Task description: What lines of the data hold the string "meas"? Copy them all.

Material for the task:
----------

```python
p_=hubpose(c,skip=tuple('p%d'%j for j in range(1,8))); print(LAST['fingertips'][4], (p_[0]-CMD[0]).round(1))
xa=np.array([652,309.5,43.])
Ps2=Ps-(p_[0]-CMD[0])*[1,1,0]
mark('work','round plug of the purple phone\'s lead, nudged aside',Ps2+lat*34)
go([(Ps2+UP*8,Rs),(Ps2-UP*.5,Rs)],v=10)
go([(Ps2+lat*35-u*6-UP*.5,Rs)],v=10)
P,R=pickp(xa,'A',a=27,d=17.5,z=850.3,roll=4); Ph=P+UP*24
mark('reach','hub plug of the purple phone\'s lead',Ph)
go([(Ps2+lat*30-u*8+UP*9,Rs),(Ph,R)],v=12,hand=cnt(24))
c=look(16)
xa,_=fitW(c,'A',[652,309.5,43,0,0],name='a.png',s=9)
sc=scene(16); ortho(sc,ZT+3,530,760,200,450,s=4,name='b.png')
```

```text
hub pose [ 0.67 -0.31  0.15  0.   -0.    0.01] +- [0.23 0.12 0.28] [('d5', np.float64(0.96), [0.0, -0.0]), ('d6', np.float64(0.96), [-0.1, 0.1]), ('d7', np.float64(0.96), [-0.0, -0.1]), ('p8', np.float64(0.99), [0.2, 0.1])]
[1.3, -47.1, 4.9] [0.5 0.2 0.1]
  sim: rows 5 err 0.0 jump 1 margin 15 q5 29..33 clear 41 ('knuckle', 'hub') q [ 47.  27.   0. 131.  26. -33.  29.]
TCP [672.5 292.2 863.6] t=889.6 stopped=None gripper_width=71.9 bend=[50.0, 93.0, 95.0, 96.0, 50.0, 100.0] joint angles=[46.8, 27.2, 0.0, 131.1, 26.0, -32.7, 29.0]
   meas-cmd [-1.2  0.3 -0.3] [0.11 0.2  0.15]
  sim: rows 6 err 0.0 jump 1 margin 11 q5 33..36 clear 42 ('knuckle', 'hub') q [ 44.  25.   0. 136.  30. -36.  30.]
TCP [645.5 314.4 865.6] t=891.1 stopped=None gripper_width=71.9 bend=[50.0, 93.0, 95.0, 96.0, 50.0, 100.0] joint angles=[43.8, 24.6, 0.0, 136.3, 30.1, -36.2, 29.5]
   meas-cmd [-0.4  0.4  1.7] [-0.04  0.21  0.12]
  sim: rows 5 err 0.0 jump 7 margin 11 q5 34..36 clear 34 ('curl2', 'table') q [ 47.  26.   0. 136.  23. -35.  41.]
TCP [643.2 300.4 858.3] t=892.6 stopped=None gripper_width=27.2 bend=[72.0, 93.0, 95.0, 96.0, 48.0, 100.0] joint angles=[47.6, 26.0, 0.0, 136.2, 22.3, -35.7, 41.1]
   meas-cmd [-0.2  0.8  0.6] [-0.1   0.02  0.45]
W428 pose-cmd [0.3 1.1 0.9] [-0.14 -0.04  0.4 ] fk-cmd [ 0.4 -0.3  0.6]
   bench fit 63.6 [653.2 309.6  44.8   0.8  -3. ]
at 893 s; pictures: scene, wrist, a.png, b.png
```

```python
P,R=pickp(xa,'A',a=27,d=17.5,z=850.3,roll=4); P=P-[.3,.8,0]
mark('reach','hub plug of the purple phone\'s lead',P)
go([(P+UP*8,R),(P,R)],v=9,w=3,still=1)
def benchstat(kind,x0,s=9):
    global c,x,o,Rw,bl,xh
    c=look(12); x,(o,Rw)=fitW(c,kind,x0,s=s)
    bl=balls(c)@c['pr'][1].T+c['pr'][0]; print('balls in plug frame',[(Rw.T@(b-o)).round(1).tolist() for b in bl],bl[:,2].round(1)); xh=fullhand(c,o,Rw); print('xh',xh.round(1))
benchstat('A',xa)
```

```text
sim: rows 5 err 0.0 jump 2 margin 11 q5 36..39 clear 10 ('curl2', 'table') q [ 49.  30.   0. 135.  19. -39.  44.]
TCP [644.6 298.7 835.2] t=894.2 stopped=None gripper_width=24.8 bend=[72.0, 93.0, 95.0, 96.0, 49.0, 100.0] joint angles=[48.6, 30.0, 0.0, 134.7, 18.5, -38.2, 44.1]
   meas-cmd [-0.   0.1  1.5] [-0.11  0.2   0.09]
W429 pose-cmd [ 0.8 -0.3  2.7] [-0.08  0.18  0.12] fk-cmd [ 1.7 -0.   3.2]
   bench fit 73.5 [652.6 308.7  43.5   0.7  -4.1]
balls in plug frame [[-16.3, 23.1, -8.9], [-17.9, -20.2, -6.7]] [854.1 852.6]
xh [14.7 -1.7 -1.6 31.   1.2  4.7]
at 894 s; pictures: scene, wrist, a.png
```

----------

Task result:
   meas-cmd [-1.2  0.3 -0.3] [0.11 0.2  0.15]
   meas-cmd [-0.4  0.4  1.7] [-0.04  0.21  0.12]
   meas-cmd [-0.2  0.8  0.6] [-0.1   0.02  0.45]
   meas-cmd [-0.   0.1  1.5] [-0.11  0.2   0.09]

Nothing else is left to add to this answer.